Sunday morning, minus  breakfast, too nervous to really eat.  I want off with Julius to Tena Church.  Made welcome, I was able to speak to the children assembled for me in the sanctuary.  Then came the English service, with me as guest speaker.  It was a teaching sermon on the Holy Spirit, and well received.  Now I know what sort a sermon goes over well with the Kenyans.  A 20-30 minute sermon is perfect, so I won on both counts.  [Tena Church, btw, seeks a partner congregation!]

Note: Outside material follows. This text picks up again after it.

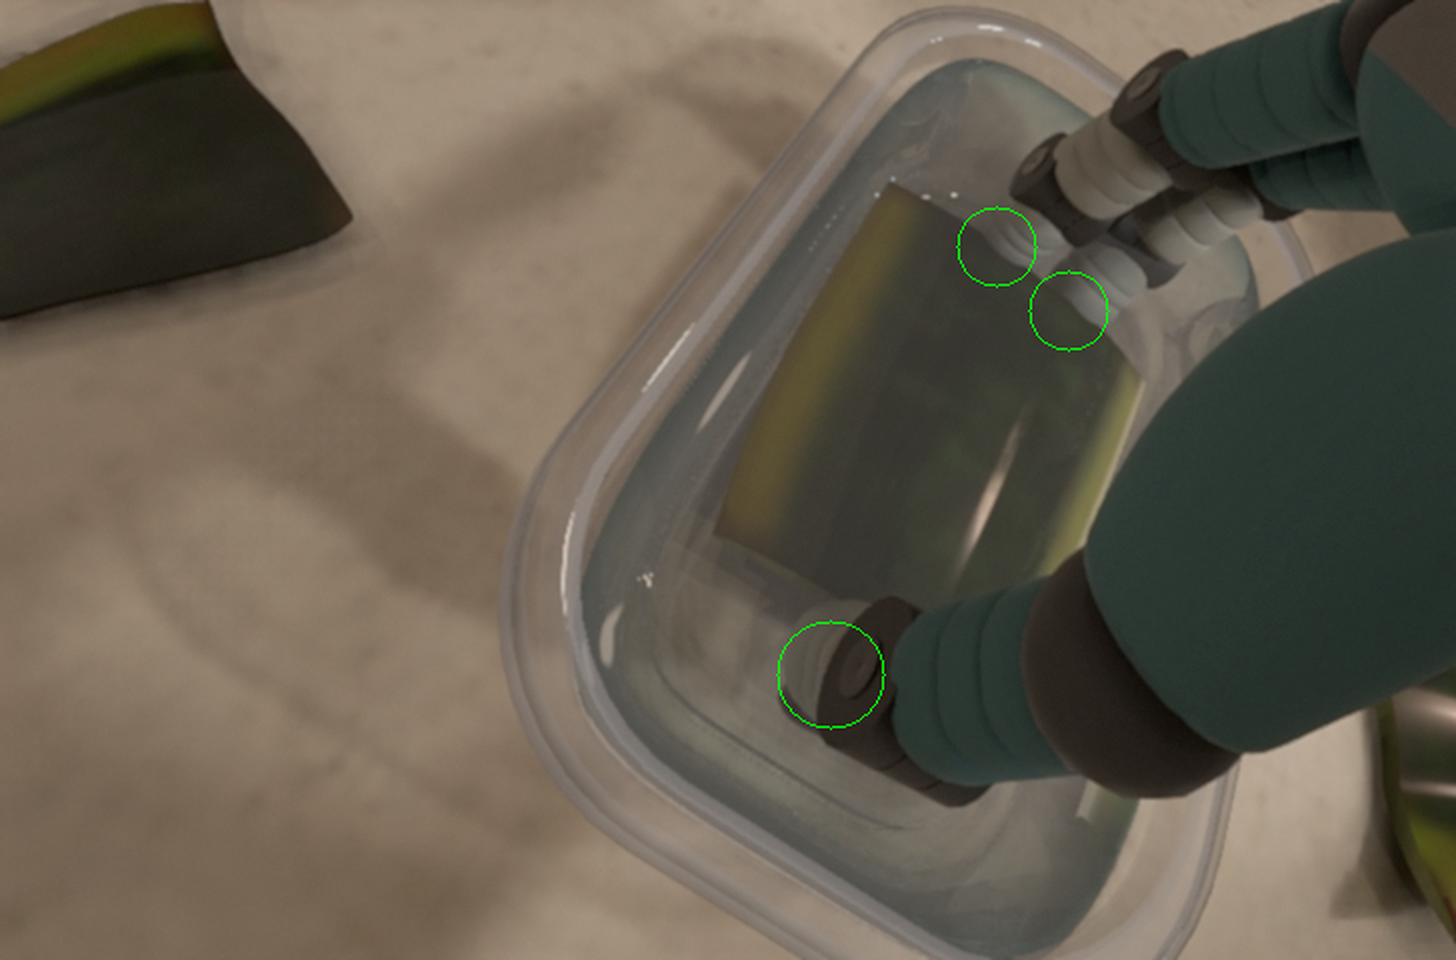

I had a quick tour of the church compound and we made our escape to home, dinner and relaxation.  Julius wanted to take me to the Bomas of Kenya, but I convinced him otherwise. We arrived at the Guest House about 5 p.m.  Don, Ann and Sabrina were already there, and no one was really hungry, so we ordered pizzas, three of them.  Then we repacked to leave 7:30 a.m. for Kibwezi.  A quick shower (felt so good!) and shampoo, to bed and sleep wouldn’t come.  I kept re-running the events of the weekend in my mind until I drifted off.  My last thoughts were about how I would carry my many soapstone figures home on the plane.